Bizler burada, bundan 98 yıl önce Dicle kıyısında ve nehrin uzandığı diğer yerlerde bu katliamları hatırlamak için bir araya geldik.  Bu,  Ermenilere ve Süryanilere yapılan bir soykırımdı. Birkaç yıl içinde binlerce insan katledildi, okulları, kiliseleri kapatıldı ve kolektif varoluşlarına son verildi. Benim atalarım bu kıyımdan kurtulup yurt dışına kaçmayı başardılar.

Ben, tıpkı benim gibi Türkiye dışında yaşayan soykırım kurtulanlarının torunlarından  bir kısmını temsilen burada aranızda bulunuyorum. Ama burada bulunuşum yalnızca simgesel bir anlam taşımıyor. Ben bir şeyleri kapatmanın değil, yeni bir açılımın arayışı içindeyim. Böyle bir sürecin başlangıcında olduğumuza inanıyorum. Sürecin başarısı nasıl davrandığımıza, ne yaptığımıza bağlı olacaktır.

Son 10 yıl içinde Diyarbekir’de yerel siyasetçiler 1915’in mirasını tersine çevirecek bir girişim başlattılar. Simgesel bir adım olarak Surp Giragos kilisesini restore ettiler ve yeniden açtılar, kentte Ermenicenin öğretimini ve kullanımına olanak tanıdılar ve Ermenilerin, Süryanilerin bu toprağın bir parçası olduğu gerçeğini dile getirdiler.

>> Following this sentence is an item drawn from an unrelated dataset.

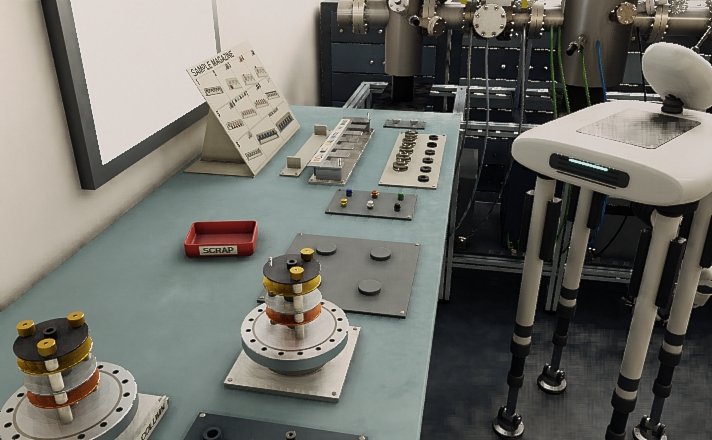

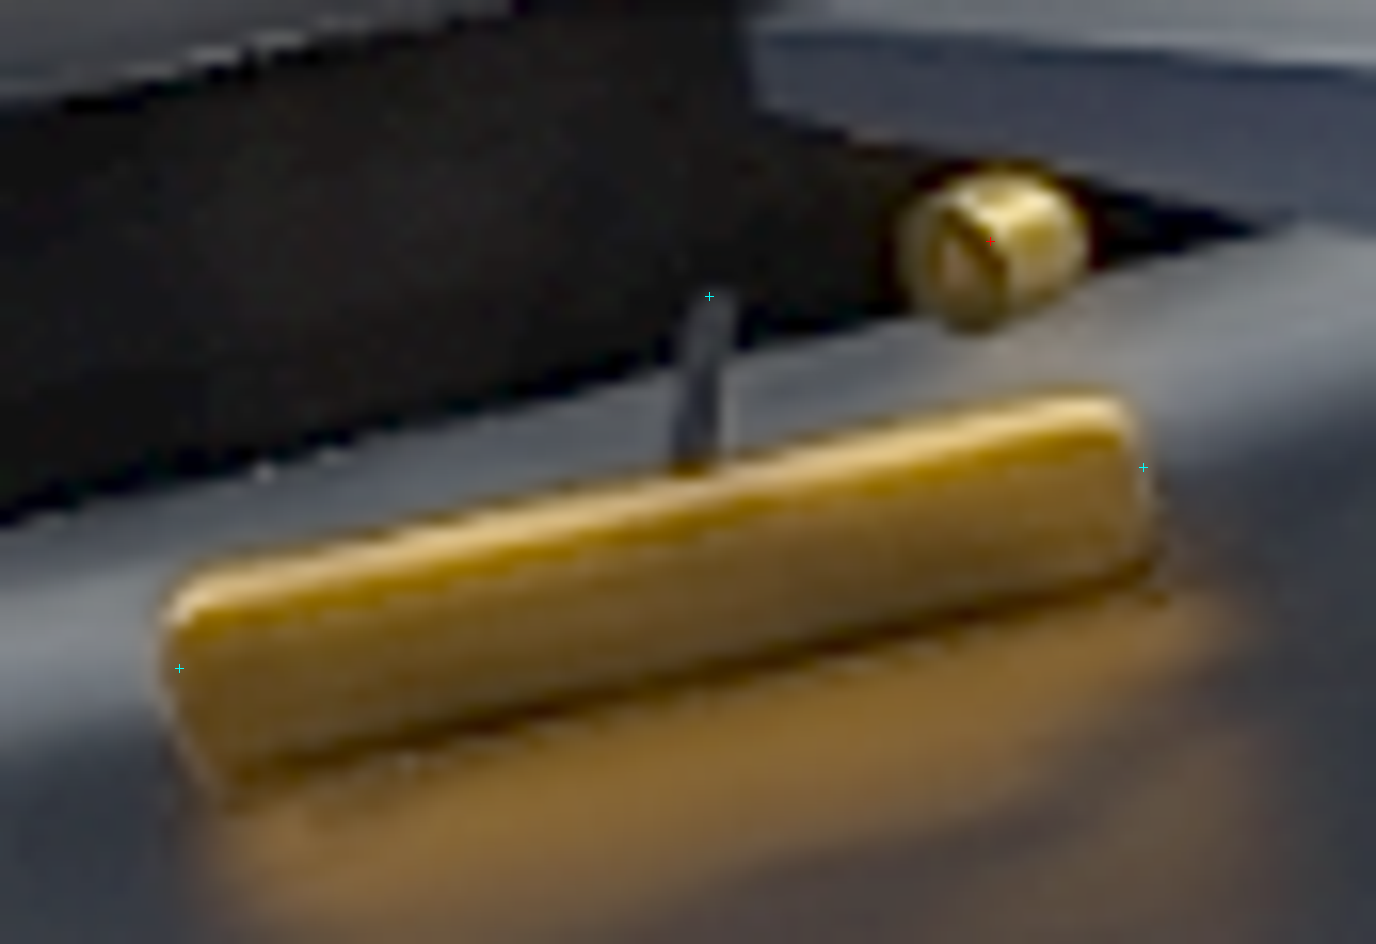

Bugün Ermeni Soykırım ve Süryanilerin soykırımı "Seyfo”nun anılması barışma sürecinde önemli bir adımdır. Gerçek bir sürecin,  yani, bir nedamet ilanının ve geçmişteki haksızlıkların telafi edilmesi arzusunun bir parçasıdır. Kurbanların acılarını hafifletmeyi ve yaralarını iyileştirmeyi hedefleyen bir barış ilanıdır. Sevginin ilanıdır ve bu toprakların dünyaya sunabileceği en güzel armağanı temsil eder.

İncil, "barış yapıcıları Yaradan’ın mübarek kullarıdır” der. Biz diyoruz ki, bu süreç devam etsin, bu toprakların çocukları, Kürtler ve Ermeniler, Türkler ve Süryaniler, Araplar ve Yezidiler, Müslümanlar ve Hristiyanlar korkusuzca, barış ve uyum içinde yaşasın.